Нам также нужно было определиться с экспериментальным подходом в целом. Следовало ли нам удалить или разрушить геном capricolum перед тем, как мы подсадим в клетку новый от клетки mycoides? Этот процесс был бы эквивалентен энуклеации – этапу удаления ядра в эукариотных клетках, что относительно легко, так как можно просто высосать ядро микропипеткой из яйцеклетки-реципиента. Мы не знали, необходимо ли для наших целей разрушить или удалить геном клетки-реципиента прежде, чем добавить в нее новую ДНК. Как и того, что будет, если у нас в итоге в одной и той же клетке окажутся два генома.

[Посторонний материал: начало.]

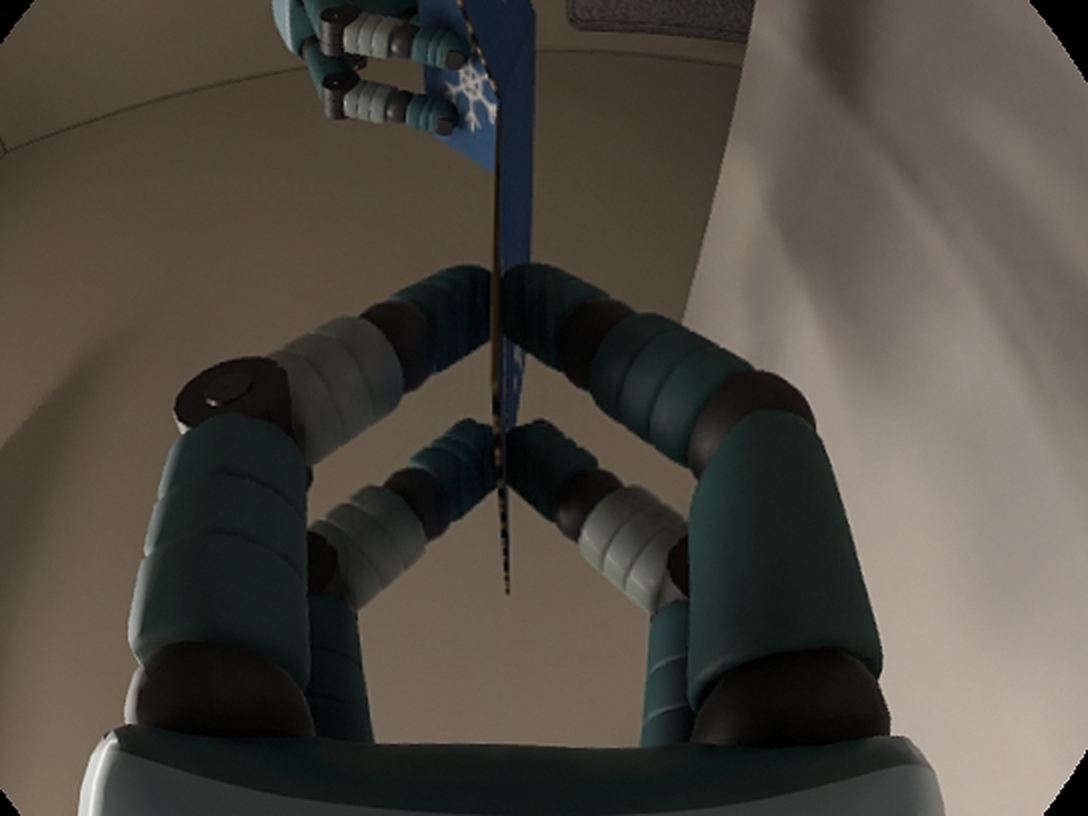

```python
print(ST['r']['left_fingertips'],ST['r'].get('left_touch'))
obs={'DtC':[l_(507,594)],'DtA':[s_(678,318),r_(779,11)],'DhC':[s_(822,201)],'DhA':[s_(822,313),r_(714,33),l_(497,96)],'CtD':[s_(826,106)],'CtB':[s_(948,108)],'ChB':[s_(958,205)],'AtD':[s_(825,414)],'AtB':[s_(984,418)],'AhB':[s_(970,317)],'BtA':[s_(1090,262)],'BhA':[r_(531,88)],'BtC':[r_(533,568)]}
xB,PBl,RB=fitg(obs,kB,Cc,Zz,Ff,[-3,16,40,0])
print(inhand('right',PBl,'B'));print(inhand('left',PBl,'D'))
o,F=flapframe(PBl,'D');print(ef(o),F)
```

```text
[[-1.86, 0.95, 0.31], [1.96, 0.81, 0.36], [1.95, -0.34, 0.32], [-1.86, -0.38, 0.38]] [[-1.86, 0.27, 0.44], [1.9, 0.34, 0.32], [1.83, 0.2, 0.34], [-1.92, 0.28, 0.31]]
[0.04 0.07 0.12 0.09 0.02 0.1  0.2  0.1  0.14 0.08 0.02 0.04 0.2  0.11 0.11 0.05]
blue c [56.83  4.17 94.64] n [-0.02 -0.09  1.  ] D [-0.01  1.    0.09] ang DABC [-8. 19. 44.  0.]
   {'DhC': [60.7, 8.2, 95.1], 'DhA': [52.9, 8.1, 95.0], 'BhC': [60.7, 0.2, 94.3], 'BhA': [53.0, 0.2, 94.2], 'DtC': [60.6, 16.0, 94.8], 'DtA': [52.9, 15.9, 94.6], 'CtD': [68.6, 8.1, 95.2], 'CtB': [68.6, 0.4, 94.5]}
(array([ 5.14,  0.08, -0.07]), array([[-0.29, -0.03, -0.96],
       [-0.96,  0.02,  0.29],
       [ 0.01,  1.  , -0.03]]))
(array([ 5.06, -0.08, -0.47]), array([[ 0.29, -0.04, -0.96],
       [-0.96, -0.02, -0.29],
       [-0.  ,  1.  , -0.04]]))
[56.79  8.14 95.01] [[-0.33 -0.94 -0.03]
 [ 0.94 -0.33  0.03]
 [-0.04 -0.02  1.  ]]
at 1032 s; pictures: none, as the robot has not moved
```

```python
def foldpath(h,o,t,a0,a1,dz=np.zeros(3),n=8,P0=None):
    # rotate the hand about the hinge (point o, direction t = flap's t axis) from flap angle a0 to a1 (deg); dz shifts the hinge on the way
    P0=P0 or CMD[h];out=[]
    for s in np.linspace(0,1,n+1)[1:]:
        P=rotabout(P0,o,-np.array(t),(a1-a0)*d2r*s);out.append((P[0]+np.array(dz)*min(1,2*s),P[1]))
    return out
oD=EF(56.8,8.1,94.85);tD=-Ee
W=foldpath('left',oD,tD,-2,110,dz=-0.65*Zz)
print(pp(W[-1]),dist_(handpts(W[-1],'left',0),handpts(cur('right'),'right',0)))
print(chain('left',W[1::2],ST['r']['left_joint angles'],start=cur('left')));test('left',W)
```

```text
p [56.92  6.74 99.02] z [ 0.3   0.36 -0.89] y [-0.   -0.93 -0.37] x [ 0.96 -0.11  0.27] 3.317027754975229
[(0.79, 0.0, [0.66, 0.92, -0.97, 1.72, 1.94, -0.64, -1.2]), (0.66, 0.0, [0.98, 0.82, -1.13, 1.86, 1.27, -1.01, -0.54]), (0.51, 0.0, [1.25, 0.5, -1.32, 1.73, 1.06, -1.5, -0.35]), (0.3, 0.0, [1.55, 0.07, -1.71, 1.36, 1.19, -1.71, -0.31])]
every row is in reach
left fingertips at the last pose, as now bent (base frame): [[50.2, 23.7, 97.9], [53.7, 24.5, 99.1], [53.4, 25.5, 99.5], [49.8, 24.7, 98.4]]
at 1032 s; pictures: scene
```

Мы придумывали разные способы атаки на хозяйскую хромосому, включая применение радиации, чтобы уничтожить ее ДНК, рассуждая, что на ДНК низкие дозы радиации повлияют намного сильнее, чем на гораздо более мелкие молекулы белков. Мы также рассматривали использование рестриктаз, чтобы они расщепили ДНК в геноме клетки-реципиента. Но нас все время тревожило, что любой их этих подходов может оставить после себя фрагменты ДНК, которые затем могут рекомбинировать с пересаженной хромосомой, и тогда геном в клетке уже не будет чисто синтетическим. После широкого обсуждения Хэм Смит предложил идею попроще: ничего не делать, потому что, когда клетка-реципиент после трансплантации поделится, в одной из дочерних клеток может оказаться только пересаженная хромосома.